In the latest World Economic Outlook published last week, the IMF estimated that China’s GDP would grow only 4.4% in 2022, 1.1 percentage points below the target of the Chinese government of about 5.5% set at the annual session of the National People’s Congress.
The IMF said China still has room to dip into its policy toolbox to ease monetary and fiscal policy and inject more liquidity into the system to help avoid a credit crunch as a result of the market slump. scholarship.
And, to curb a rapid decline in fixed asset investment, the Chinese government should not hesitate to stick to the proactive fiscal and monetary policy by channeling more public funds and private investment into important areas of the economy. economy, including infrastructure, high-tech innovation and industrial digitization projects and social protection. Policy support could include the provision of direct transfers to vulnerable households.
New technology industries such as new energy vehicles, artificial intelligence, industrial robots, and 5G-powered mining, transportation, restaurant, and entertainment businesses will continue to provide a strong source of economic growth. Technologies that help China move closer to carbon neutrality will also provide support for growth.
Additionally, the country is expected to vigorously develop its real estate sector, another strong driver of the economy, which has suffered throughout 2021 due to tougher government regulations to rein in prices. As a result, some property developers, including Evergrande Group, defaulted on repayment of its debt. In 2022, the government must support the real estate sector and help stimulate sales of commercial properties to energize this important sector.
By all metrics, China faces far less pressure to rein in inflation than other economies, such as the United States and many European countries. Thus, the People’s Bank of China, the central bank, should be bolder in reducing commercial lenders’ reserve requirement ratios and benchmark interest rates to ensure sufficient liquidity in the money market, in order to reduce financing costs. borrowing from tens of thousands of Chinese companies.
China recorded annual real GDP growth of 8.1% in 2021, one of the highest rates in the world. For most countries, that would be an enviable achievement. However, for China, this return to high growth was largely a consequence of the rebound to growth of a meager 2.3% in 2020. Therefore, more careful efforts should be made this year by the country. in order to achieve the real growth of about 5.5%. rate.
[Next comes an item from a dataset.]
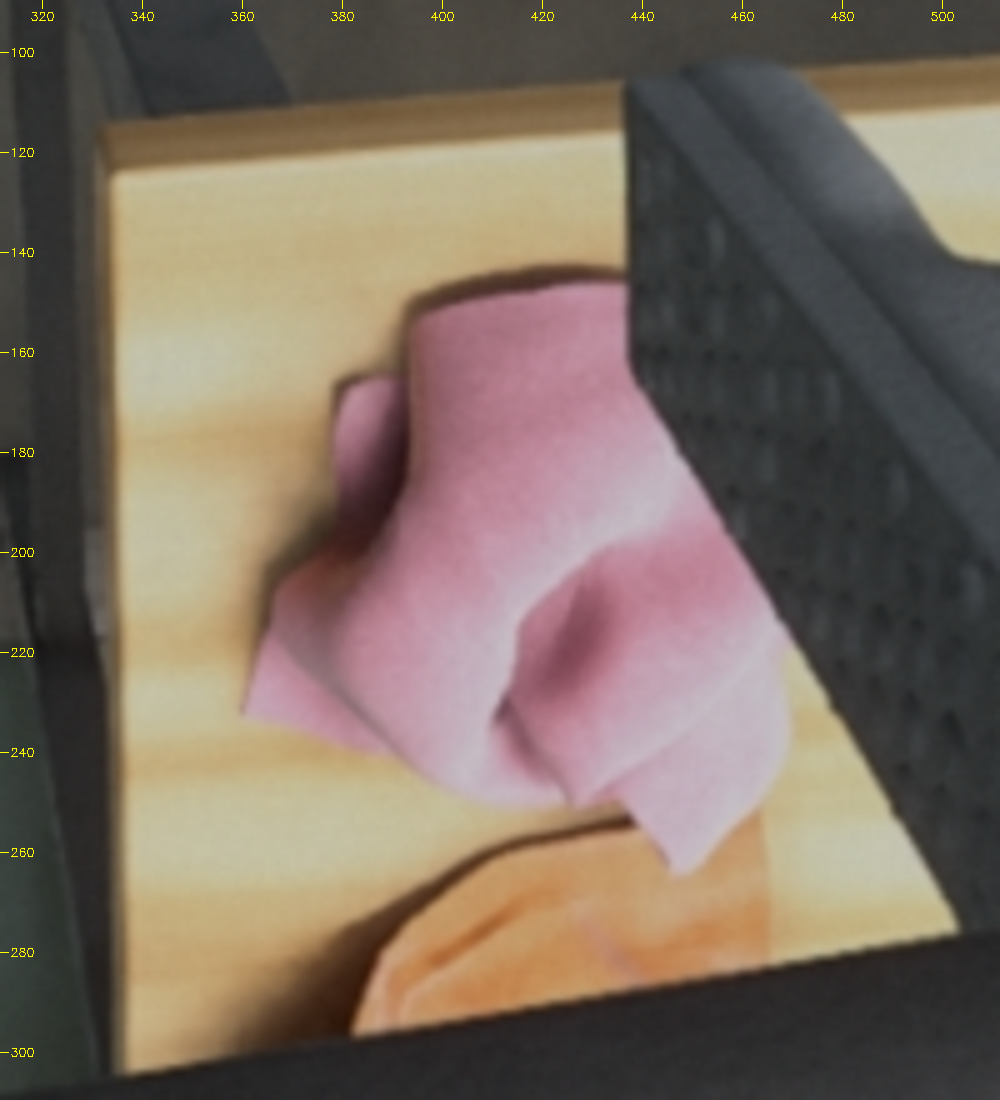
In addition to the COVID-19 pandemic and the tariff war between the United States and China, two other uncertainties are emerging on the global horizon that could have profound implications for the recovery of the global economy in the sense of large. One is the conflict between Russia and Ukraine, which could drag on and even escalate into something like a direct confrontation between the US-led Western alliance and nuclear-armed Russia.
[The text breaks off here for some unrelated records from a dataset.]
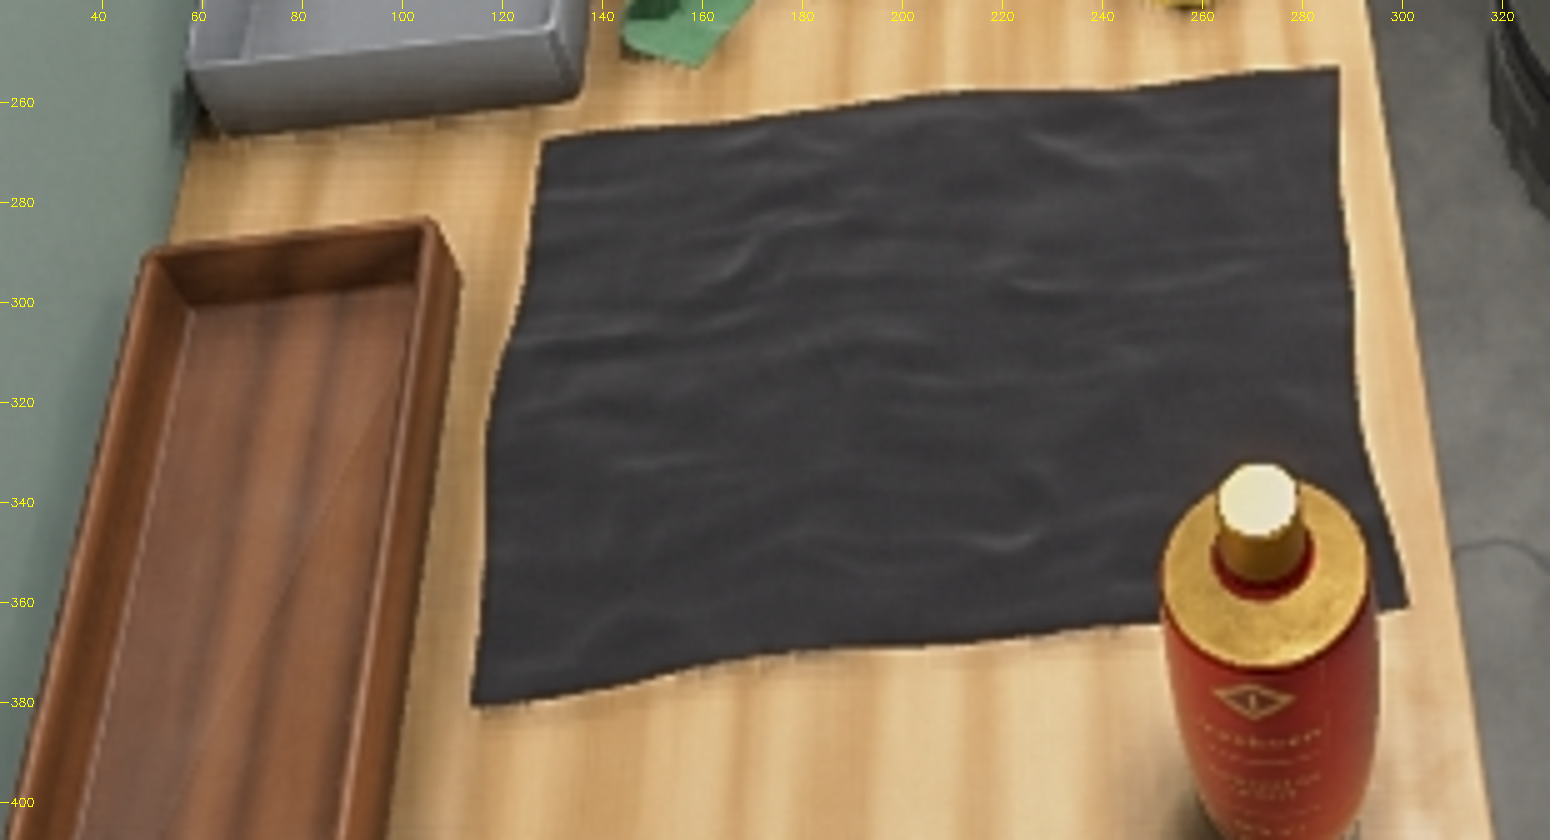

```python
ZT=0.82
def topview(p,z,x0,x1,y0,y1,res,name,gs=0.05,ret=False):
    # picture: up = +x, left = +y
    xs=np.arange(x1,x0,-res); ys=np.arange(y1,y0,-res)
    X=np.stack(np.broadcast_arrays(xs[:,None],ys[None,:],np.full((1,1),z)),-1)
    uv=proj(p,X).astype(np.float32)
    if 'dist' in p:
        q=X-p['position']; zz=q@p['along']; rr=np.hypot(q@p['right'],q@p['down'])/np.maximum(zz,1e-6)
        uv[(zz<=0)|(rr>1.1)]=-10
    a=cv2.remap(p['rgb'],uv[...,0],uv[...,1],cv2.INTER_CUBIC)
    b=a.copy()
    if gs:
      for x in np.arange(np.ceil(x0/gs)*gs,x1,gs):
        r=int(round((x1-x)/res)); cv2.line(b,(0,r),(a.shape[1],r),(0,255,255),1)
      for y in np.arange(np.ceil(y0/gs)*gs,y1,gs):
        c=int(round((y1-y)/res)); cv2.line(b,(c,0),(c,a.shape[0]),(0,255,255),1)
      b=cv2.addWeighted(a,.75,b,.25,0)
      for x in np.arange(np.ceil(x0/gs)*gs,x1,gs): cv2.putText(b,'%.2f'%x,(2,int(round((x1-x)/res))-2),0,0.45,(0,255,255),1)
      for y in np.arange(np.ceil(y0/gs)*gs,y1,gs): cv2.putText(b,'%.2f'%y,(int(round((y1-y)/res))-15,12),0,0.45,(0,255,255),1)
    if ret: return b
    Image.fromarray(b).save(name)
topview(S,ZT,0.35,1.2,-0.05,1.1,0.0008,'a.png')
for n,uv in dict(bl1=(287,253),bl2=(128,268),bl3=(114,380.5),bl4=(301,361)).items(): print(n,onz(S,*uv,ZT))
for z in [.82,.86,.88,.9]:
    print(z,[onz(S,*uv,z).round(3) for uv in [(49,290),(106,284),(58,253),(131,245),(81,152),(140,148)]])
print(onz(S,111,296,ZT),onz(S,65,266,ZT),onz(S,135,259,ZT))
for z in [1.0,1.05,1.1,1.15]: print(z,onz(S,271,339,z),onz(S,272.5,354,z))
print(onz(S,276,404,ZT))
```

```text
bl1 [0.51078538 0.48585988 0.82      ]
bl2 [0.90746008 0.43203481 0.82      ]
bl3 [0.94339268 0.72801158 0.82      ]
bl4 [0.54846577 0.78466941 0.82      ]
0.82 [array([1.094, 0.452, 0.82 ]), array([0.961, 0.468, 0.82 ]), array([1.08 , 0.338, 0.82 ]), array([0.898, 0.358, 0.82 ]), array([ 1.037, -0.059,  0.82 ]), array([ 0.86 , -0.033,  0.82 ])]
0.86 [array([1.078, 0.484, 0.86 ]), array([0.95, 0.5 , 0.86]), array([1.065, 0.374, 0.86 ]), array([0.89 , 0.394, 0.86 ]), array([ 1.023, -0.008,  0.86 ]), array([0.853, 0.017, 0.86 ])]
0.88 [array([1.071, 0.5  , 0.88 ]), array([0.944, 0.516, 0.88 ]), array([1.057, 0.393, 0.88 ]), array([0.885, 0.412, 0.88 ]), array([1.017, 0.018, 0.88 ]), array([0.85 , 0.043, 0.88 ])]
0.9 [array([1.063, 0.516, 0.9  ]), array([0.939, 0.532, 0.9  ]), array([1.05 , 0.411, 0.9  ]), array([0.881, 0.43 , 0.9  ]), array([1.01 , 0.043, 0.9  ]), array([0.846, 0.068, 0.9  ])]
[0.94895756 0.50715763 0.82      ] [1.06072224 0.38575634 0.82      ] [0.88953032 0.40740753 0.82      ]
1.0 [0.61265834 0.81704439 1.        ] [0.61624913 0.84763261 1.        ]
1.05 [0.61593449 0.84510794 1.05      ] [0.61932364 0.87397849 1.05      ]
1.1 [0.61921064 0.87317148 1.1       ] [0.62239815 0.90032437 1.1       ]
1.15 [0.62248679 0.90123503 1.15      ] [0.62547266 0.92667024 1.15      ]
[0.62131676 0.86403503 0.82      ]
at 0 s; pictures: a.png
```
The other is the increasingly hawkish moves by the US Federal Reserve to raise interest rates to control the country’s runaway inflation. Higher rates in the United States will undoubtedly attract more capital to Wall Street. Thus, monetary tightening by the United States will continue to create a highly disruptive ripple effect on the stability of bonds and equities in developing economies, including China. And it deserves the attention of policy makers.
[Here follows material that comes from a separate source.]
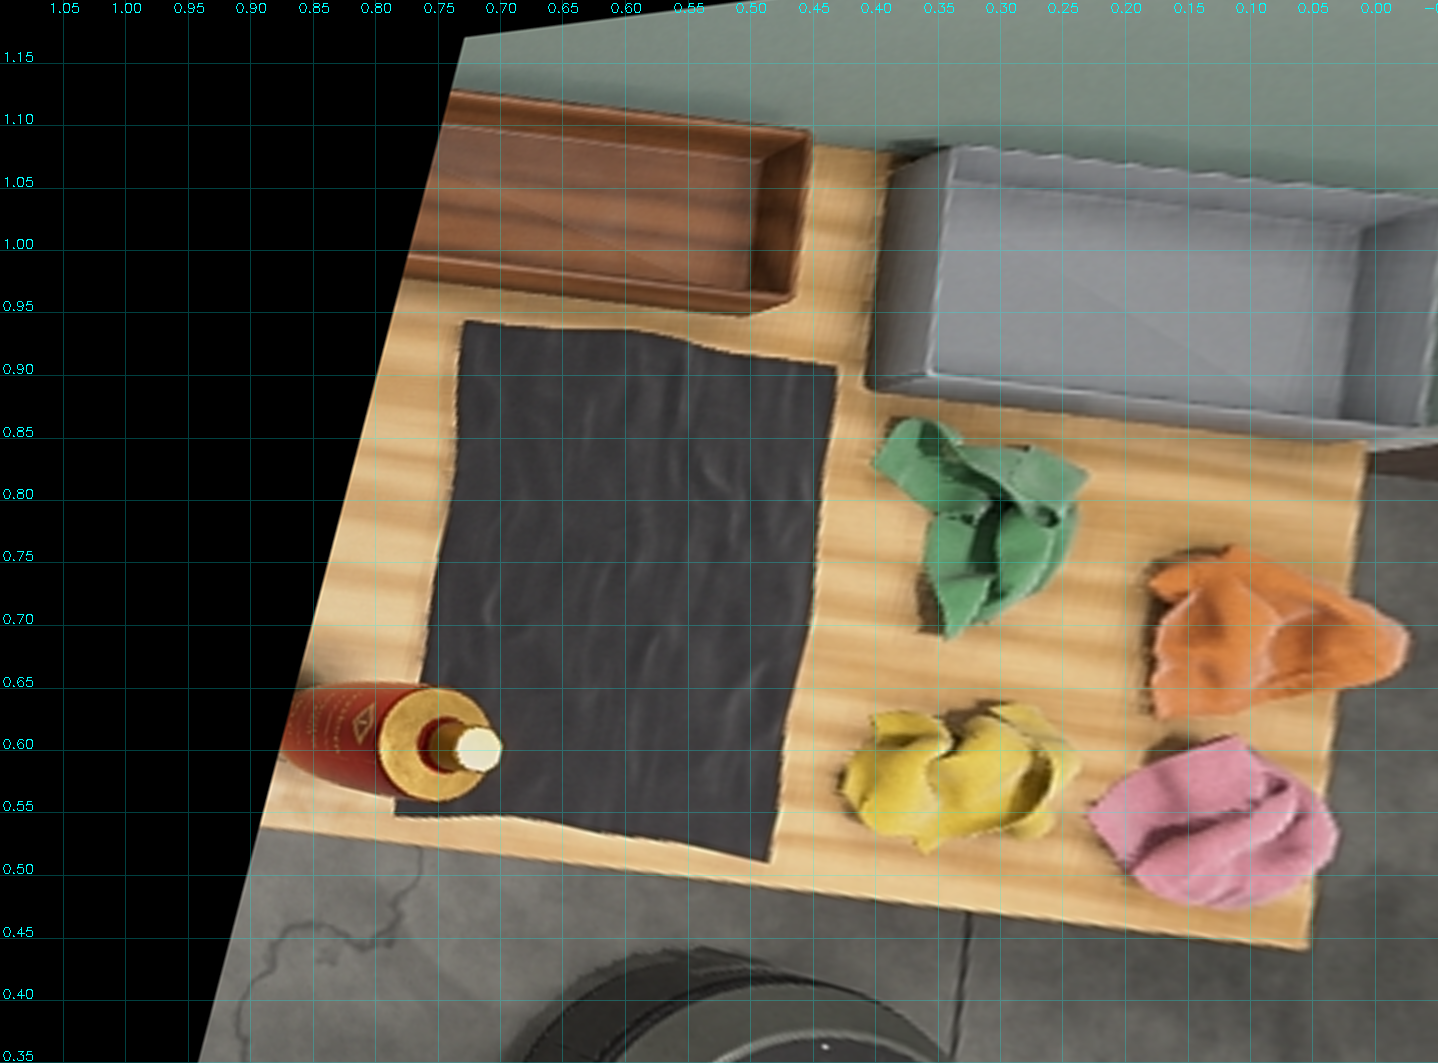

China should be the ballast to lead growth. The global economy is becoming increasingly integrated, as any shift in the public health, geopolitics and macroeconomic environment – reflected by the pandemic, the Ukraine crisis and soaring inflation in the United States – must have an impact on China’s growth prospects. But as the world’s second-largest economy, continued robust growth is important, not just for China itself but for many other countries.